PLANTATION DU PARADIS TERRESTRE, AU MÊME POINT DE VUE.

Les mots : " Dieu fit aussi sortir de la terre toutes sortes d'arbres agréables à la vue, " révèlent clairement que Dieu fit alors sortir des arbres de la terre d'une manière toute différente qu'au troisième jour, quand la terre produisit les herbes avec leurs semences, selon leur espèce, et les arbres fruitiers, également selon leur espèce. Les expressions ejecit adhuc signifient qu'il fit naître ces arbres et ces herbes en sus de ceux qu'il avait d'abord créés : en effet les premiers avaient été formés virtuellement et en puissance dans cette création simultanée, après laquelle Dieu se reposa au septième jour; les seconds apparurent réellement par un de ces actes que Dieu accomplit dans la suite des temps et qu'il exécute encore aujourd'hui.

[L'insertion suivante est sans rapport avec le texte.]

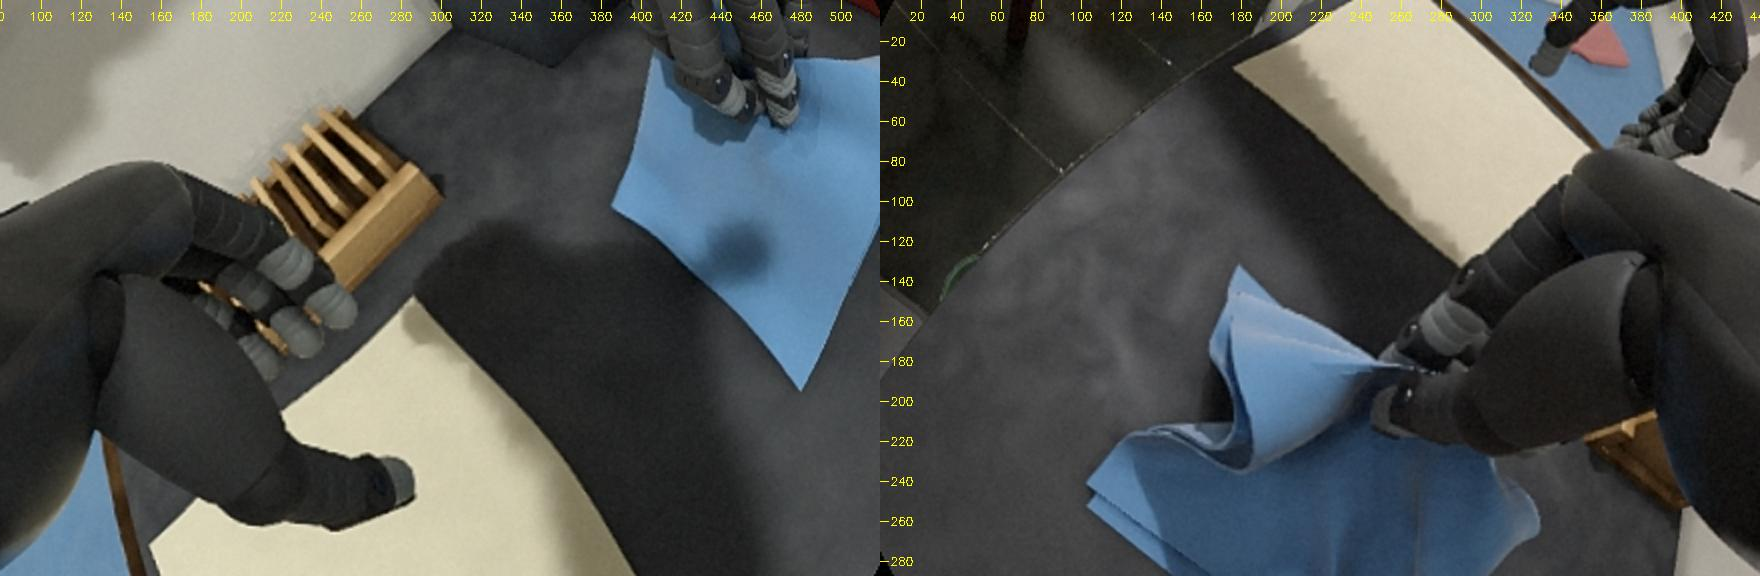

6. On m'objectera peut-être que toutes les espèces d'arbres ne furent pas créées le troisième jour et que quelques-unes furent réservées pour le sixième, époque à laquelle l'homme fut créé et mis dans le Paradis. Mais l'Écriture énumère fort clairement les êtres créés le sixième jour, c'est-à-dire, les animaux selon leurs espèces, quadrupèdes, reptiles et bêtes, et l'homme créé mâle et femelle à l'image de Dieu. L'Écriture, après avoir dit le jour où l'homme fut créé, a pu laisser de côté sa formation et celle de la femme, pour revenir ; lus tard sur son récit et le compléter : mais elle n'a oublié aucune espèce de créatures, soit en exprimant le commandement divin, fiat, faciamus; soit en écrivant ses résultats, sic est factum, fecit Deus. Et en effet la distinction si exacte des oeuvres divines jour par jour deviendrait inutile, si les époques prêtaient même à une ombre de confusion, et qu'il fallût croire qu'après la création des plantes et des arbres, renfermée toute entière dans le troisième joui, certaines espèces furent créées le sixième, sans que l'Écriture en ait parlé.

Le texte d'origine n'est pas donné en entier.